Fracassados e ambiciosos constituem a massa de manobra, a matéria prima que cria os prepotentes. A impotência não aceita, de ser pobre por exemplo, ou de não ser socialmente reconhecido, ou não ser visto como dentro do ideal de beleza, de não habitar os padrões de excelência aprovados pelo sistema, todas essas constatações geram oportunismos expressos em afirmações como: "sou pobre, mas sou gênio; sou feio, mas tudo decido pois controlo a liderança da empresa". Sentir-se socialmente falhado, não reconhecido, não recompensado é a base dos revoltados e subservientes, pelegos e submissos.
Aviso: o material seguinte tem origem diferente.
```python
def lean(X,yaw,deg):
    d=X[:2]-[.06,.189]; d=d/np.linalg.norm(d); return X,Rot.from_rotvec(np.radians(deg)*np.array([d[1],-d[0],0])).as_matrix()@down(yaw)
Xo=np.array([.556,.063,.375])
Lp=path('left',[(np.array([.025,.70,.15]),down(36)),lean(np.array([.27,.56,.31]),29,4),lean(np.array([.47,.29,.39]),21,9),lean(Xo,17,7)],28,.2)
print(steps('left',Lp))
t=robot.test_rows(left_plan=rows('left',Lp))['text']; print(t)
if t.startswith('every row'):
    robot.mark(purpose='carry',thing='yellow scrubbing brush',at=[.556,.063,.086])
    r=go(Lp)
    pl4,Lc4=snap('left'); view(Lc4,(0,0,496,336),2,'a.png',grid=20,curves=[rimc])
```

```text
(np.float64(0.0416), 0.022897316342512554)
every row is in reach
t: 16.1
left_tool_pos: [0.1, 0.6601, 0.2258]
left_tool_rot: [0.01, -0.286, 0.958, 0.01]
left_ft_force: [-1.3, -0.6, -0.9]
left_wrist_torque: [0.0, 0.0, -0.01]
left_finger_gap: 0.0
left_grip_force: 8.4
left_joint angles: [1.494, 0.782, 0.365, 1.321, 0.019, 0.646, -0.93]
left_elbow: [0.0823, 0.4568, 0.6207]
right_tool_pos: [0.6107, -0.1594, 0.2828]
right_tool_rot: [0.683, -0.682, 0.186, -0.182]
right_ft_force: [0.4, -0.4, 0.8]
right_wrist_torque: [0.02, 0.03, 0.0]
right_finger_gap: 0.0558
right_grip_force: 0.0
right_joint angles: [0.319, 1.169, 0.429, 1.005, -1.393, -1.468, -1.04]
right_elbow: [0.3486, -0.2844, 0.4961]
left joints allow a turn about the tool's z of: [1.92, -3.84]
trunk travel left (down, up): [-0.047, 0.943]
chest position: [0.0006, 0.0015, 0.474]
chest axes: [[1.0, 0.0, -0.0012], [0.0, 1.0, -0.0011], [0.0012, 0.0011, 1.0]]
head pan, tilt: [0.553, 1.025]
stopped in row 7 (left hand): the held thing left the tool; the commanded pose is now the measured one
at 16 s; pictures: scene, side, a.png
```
O primeiro passo para atingir resultado é virar produto, é se coisificar, é alienar-se. Esse problema começa quando se resolve avaliar, quando se verifica o posicionamento, as vantagens e desvantagens dentro do sistema e então passa-se a agir em direção a metas estabelecidas: vive-se para atingir índices, situações e sucesso. É a velha questão do ajuste a padrões para conseguir bons resultados, agora mais ampliados pelos contextos neo liberais, como monetização, ou seja, transformação de tudo em dinheiro, em fonte de lucro, em sucesso, em resultado, em bem-estar. É submeter-se à alienação se igualando à medida, a critérios de escambo e assim negando a própria realidade humana, psicológica e vivencial.

A realidade da vida é a não medida, é a vivência do qualitativo, do estar com o outro e consigo mesmo, vivendo seu presente, sua realidade, seus limites, e com eles dialogando e se transformando ao transformá-los. Vida é processo, não é resultado. A continuidade do existir não pode ser emparedada e contida em "caixinhas" de aceitação, decepção, gloria ou frustração.